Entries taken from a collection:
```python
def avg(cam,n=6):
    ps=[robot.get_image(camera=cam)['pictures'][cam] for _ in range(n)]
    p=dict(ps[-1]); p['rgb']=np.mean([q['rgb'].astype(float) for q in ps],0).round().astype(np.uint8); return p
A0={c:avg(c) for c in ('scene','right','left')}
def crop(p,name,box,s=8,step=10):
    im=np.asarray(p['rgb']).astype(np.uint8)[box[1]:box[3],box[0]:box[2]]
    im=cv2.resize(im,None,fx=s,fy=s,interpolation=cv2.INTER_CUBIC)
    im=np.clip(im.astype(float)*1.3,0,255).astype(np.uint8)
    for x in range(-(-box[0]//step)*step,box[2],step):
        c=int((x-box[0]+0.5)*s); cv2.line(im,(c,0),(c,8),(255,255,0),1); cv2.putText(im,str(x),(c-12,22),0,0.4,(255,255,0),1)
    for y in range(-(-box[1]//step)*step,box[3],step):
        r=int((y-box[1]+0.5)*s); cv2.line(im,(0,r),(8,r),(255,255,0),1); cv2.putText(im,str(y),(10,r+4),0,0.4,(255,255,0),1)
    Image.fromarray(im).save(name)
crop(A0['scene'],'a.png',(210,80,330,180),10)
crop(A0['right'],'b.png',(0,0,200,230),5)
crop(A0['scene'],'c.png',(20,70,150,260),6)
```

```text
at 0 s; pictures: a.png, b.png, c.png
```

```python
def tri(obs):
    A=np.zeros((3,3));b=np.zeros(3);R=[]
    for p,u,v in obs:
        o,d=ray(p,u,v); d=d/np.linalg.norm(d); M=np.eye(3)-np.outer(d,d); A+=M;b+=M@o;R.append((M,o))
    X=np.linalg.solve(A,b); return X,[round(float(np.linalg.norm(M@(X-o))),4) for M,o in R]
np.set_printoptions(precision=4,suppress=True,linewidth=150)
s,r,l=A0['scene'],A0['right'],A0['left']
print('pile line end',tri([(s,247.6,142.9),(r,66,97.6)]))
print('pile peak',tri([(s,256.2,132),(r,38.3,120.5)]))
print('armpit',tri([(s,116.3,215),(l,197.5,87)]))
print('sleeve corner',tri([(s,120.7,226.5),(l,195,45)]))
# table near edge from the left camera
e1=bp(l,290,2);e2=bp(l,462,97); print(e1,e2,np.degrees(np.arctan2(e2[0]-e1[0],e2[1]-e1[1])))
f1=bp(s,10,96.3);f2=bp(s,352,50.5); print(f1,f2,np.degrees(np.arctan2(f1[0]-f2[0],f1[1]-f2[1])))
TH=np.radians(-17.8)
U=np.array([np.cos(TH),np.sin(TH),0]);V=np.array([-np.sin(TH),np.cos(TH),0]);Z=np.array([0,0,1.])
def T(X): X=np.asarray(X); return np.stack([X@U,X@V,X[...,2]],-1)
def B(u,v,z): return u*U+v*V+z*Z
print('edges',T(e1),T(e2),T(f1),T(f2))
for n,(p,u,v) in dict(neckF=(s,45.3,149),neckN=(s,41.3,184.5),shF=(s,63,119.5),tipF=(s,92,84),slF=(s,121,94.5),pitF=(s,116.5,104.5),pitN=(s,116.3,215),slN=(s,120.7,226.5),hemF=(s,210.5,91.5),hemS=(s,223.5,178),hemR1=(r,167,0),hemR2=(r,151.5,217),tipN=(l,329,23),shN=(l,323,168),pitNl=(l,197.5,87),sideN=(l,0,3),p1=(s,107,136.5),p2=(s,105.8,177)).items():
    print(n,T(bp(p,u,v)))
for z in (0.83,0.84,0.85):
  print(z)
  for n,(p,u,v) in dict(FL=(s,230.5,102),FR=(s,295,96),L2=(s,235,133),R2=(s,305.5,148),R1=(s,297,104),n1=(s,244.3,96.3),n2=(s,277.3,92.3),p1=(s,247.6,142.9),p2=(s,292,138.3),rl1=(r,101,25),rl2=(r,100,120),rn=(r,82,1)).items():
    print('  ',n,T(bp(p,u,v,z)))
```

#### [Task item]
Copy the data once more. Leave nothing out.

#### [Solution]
```python
def avg(cam,n=6):
    ps=[robot.get_image(camera=cam)['pictures'][cam] for _ in range(n)]
    p=dict(ps[-1]); p['rgb']=np.mean([q['rgb'].astype(float) for q in ps],0).round().astype(np.uint8); return p
A0={c:avg(c) for c in ('scene','right','left')}
def crop(p,name,box,s=8,step=10):
    im=np.asarray(p['rgb']).astype(np.uint8)[box[1]:box[3],box[0]:box[2]]
    im=cv2.resize(im,None,fx=s,fy=s,interpolation=cv2.INTER_CUBIC)
    im=np.clip(im.astype(float)*1.3,0,255).astype(np.uint8)
    for x in range(-(-box[0]//step)*step,box[2],step):
        c=int((x-box[0]+0.5)*s); cv2.line(im,(c,0),(c,8),(255,255,0),1); cv2.putText(im,str(x),(c-12,22),0,0.4,(255,255,0),1)
    for y in range(-(-box[1]//step)*step,box[3],step):
        r=int((y-box[1]+0.5)*s); cv2.line(im,(0,r),(8,r),(255,255,0),1); cv2.putText(im,str(y),(10,r+4),0,0.4,(255,255,0),1)
    Image.fromarray(im).save(name)
crop(A0['scene'],'a.png',(210,80,330,180),10)
crop(A0['right'],'b.png',(0,0,200,230),5)
crop(A0['scene'],'c.png',(20,70,150,260),6)
```

```text
at 0 s; pictures: a.png, b.png, c.png
```

```python
def tri(obs):
    A=np.zeros((3,3));b=np.zeros(3);R=[]
    for p,u,v in obs:
        o,d=ray(p,u,v); d=d/np.linalg.norm(d); M=np.eye(3)-np.outer(d,d); A+=M;b+=M@o;R.append((M,o))
    X=np.linalg.solve(A,b); return X,[round(float(np.linalg.norm(M@(X-o))),4) for M,o in R]
np.set_printoptions(precision=4,suppress=True,linewidth=150)
s,r,l=A0['scene'],A0['right'],A0['left']
print('pile line end',tri([(s,247.6,142.9),(r,66,97.6)]))
print('pile peak',tri([(s,256.2,132),(r,38.3,120.5)]))
print('armpit',tri([(s,116.3,215),(l,197.5,87)]))
print('sleeve corner',tri([(s,120.7,226.5),(l,195,45)]))
# table near edge from the left camera
e1=bp(l,290,2);e2=bp(l,462,97); print(e1,e2,np.degrees(np.arctan2(e2[0]-e1[0],e2[1]-e1[1])))
f1=bp(s,10,96.3);f2=bp(s,352,50.5); print(f1,f2,np.degrees(np.arctan2(f1[0]-f2[0],f1[1]-f2[1])))
TH=np.radians(-17.8)
U=np.array([np.cos(TH),np.sin(TH),0]);V=np.array([-np.sin(TH),np.cos(TH),0]);Z=np.array([0,0,1.])
def T(X): X=np.asarray(X); return np.stack([X@U,X@V,X[...,2]],-1)
def B(u,v,z): return u*U+v*V+z*Z
print('edges',T(e1),T(e2),T(f1),T(f2))
for n,(p,u,v) in dict(neckF=(s,45.3,149),neckN=(s,41.3,184.5),shF=(s,63,119.5),tipF=(s,92,84),slF=(s,121,94.5),pitF=(s,116.5,104.5),pitN=(s,116.3,215),slN=(s,120.7,226.5),hemF=(s,210.5,91.5),hemS=(s,223.5,178),hemR1=(r,167,0),hemR2=(r,151.5,217),tipN=(l,329,23),shN=(l,323,168),pitNl=(l,197.5,87),sideN=(l,0,3),p1=(s,107,136.5),p2=(s,105.8,177)).items():
    print(n,T(bp(p,u,v)))
for z in (0.83,0.84,0.85):
  print(z)
  for n,(p,u,v) in dict(FL=(s,230.5,102),FR=(s,295,96),L2=(s,235,133),R2=(s,305.5,148),R1=(s,297,104),n1=(s,244.3,96.3),n2=(s,277.3,92.3),p1=(s,247.6,142.9),p2=(s,292,138.3),rl1=(r,101,25),rl2=(r,100,120),rn=(r,82,1)).items():
    print('  ',n,T(bp(p,u,v,z)))
```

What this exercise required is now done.